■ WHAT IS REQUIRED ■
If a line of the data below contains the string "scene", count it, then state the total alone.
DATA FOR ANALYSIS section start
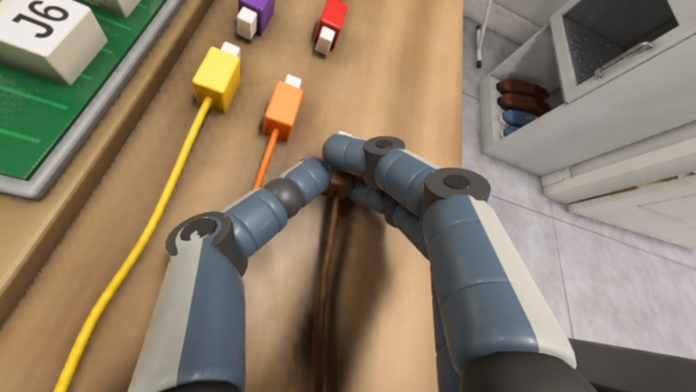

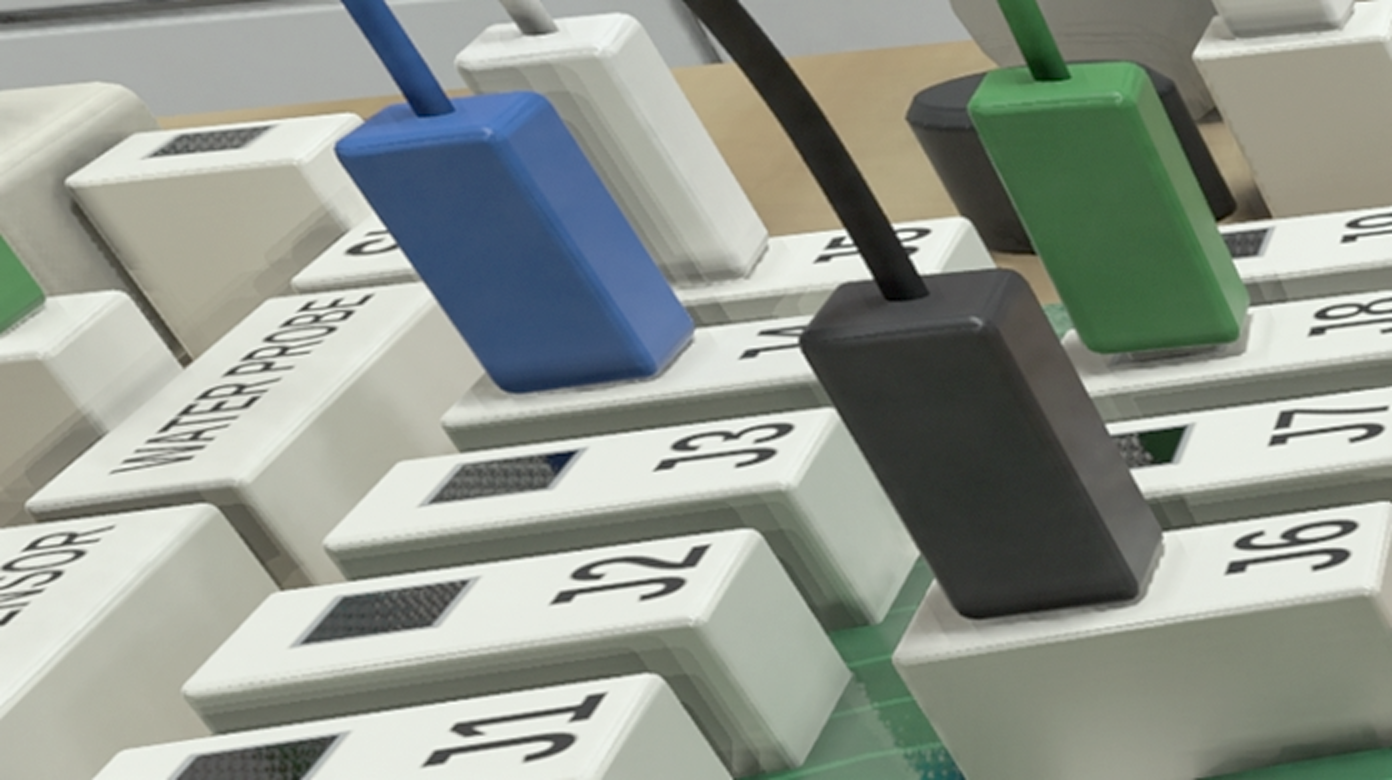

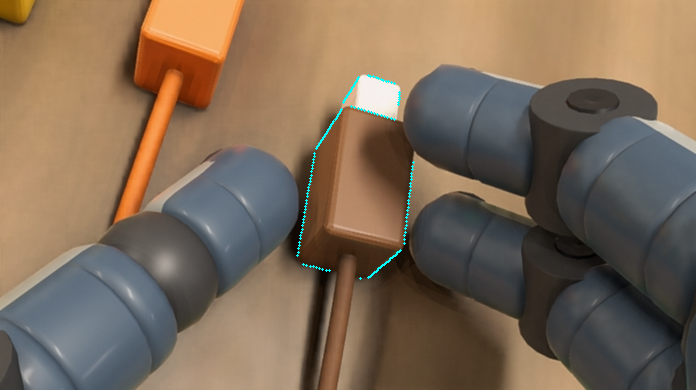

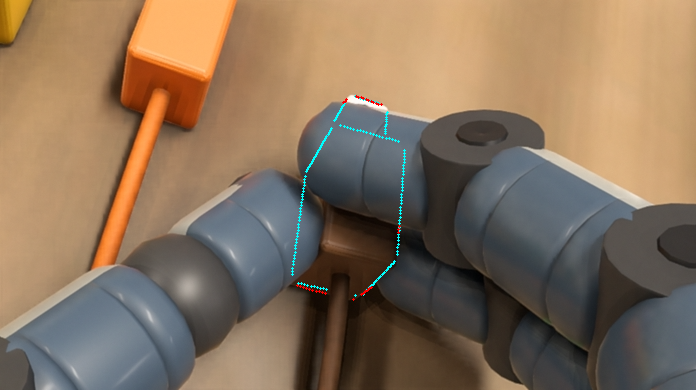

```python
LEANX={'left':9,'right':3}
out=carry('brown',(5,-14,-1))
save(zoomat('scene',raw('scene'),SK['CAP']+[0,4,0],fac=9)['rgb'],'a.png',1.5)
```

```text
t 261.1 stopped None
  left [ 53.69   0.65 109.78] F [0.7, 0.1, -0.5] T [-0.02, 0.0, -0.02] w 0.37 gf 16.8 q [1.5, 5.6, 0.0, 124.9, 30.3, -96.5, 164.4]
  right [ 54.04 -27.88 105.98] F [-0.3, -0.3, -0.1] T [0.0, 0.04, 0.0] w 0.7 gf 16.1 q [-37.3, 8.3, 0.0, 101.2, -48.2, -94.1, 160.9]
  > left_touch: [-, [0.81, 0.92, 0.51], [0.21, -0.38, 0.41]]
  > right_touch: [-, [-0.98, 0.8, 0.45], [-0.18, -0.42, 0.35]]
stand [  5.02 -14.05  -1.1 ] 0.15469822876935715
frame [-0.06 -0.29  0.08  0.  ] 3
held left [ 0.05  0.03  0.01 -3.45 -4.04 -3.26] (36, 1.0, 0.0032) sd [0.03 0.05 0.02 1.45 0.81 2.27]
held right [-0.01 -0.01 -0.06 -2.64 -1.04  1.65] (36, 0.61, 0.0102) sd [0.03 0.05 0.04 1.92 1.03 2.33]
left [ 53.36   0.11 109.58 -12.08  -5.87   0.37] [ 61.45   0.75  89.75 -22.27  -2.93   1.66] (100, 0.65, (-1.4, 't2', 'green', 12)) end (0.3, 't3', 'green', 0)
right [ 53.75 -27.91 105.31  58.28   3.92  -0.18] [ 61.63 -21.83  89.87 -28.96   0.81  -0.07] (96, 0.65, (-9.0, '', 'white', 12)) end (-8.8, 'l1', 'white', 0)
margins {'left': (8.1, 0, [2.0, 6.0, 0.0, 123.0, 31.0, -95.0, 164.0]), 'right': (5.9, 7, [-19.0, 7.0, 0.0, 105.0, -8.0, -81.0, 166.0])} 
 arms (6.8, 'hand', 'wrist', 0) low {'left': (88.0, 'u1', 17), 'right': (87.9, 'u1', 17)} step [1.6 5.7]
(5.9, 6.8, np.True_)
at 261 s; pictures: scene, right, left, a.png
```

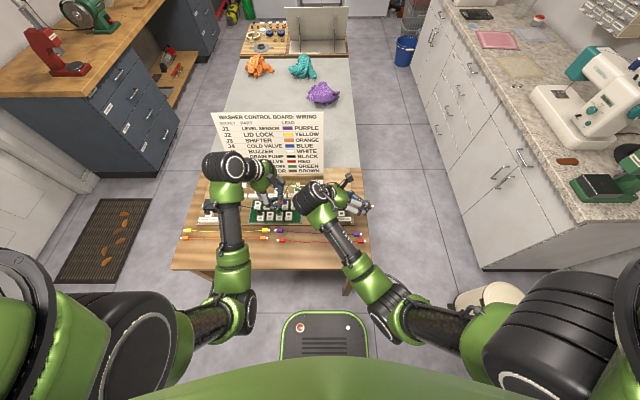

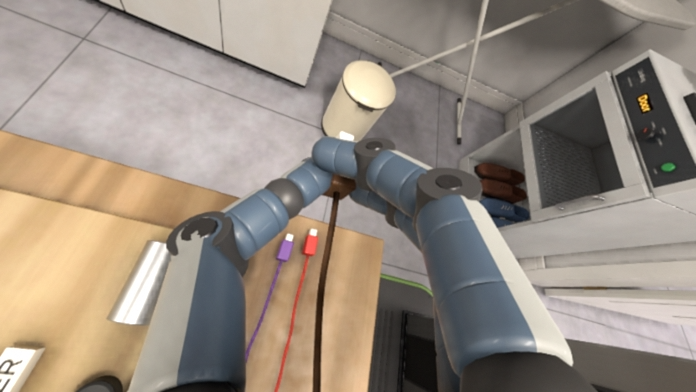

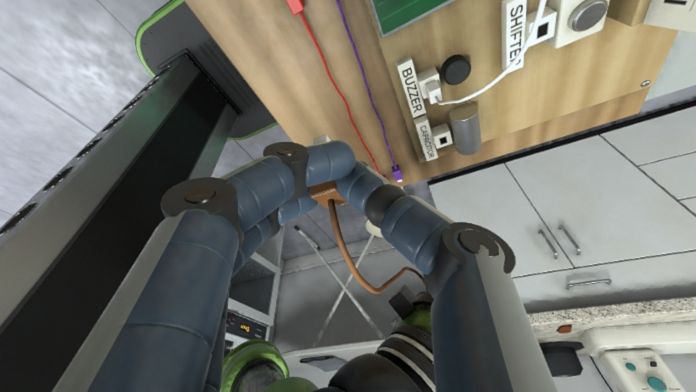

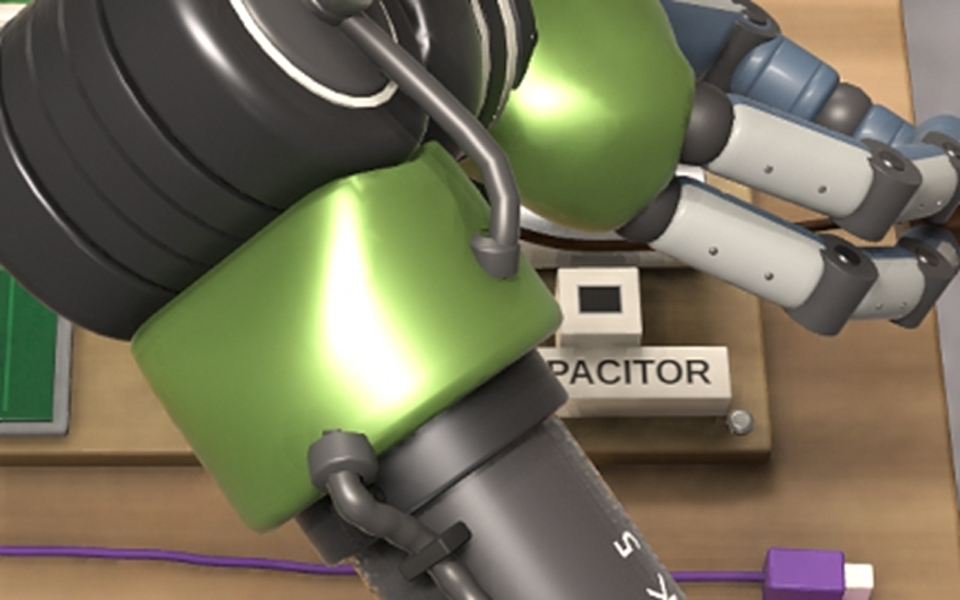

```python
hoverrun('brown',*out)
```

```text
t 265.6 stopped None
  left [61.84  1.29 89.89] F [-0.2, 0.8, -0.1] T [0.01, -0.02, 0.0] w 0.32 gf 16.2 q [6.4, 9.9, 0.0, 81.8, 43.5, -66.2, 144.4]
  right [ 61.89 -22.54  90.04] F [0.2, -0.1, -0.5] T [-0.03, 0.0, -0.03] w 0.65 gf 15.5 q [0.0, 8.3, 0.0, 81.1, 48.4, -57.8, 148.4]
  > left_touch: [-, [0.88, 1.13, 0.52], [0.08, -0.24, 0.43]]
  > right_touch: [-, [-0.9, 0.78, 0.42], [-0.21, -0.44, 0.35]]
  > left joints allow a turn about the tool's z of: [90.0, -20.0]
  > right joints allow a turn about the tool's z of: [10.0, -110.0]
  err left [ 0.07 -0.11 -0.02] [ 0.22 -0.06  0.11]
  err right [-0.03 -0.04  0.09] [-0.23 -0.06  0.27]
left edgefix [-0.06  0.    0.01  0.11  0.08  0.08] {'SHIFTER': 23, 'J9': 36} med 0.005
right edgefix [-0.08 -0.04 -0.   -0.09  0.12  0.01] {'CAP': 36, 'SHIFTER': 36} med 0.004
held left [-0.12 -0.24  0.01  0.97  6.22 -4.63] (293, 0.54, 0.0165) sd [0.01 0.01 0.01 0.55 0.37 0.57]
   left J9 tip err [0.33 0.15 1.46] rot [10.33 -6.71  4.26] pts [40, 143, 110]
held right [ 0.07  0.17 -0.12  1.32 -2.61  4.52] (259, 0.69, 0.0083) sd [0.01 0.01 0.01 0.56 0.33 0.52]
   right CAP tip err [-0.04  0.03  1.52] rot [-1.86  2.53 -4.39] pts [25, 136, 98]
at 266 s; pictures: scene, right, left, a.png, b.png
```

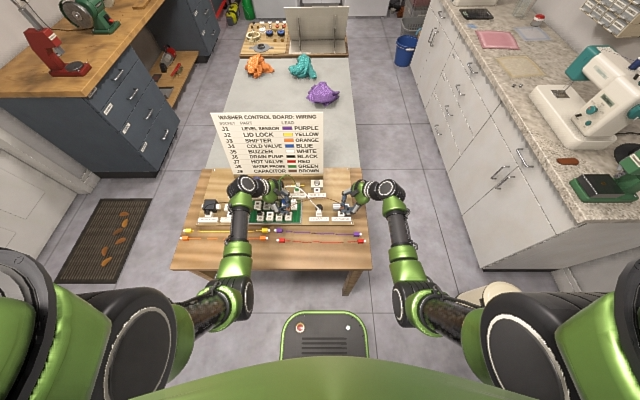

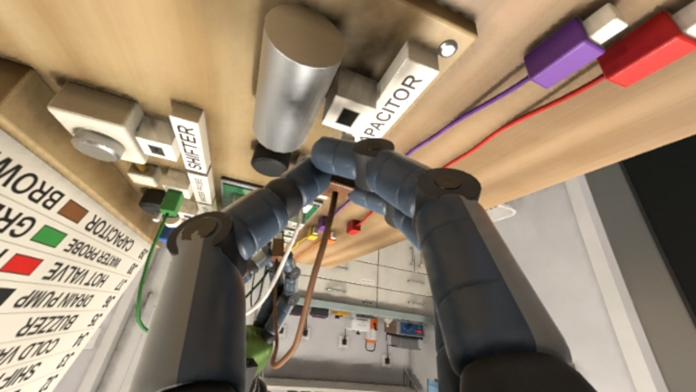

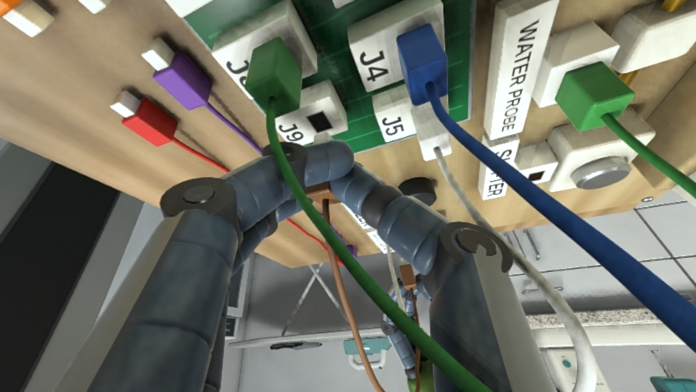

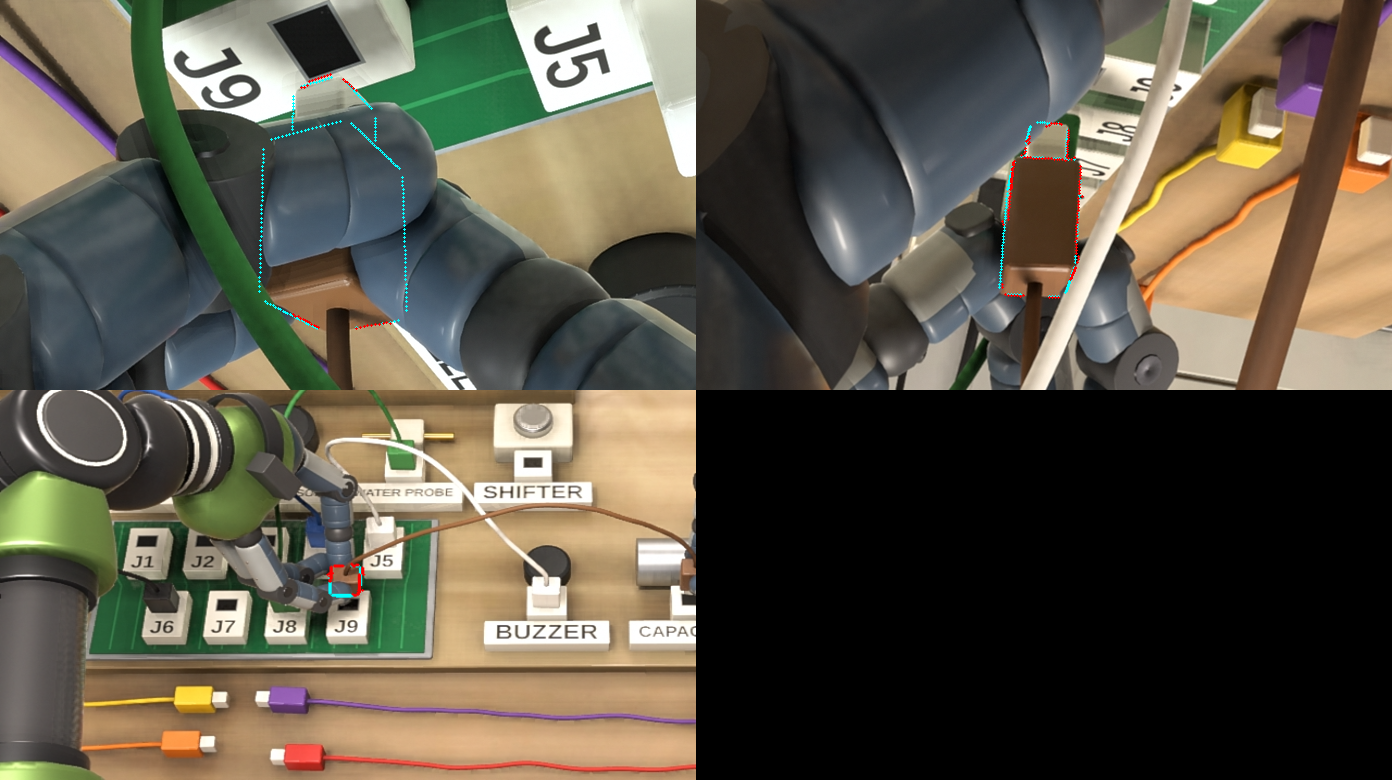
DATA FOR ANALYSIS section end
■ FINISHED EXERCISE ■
3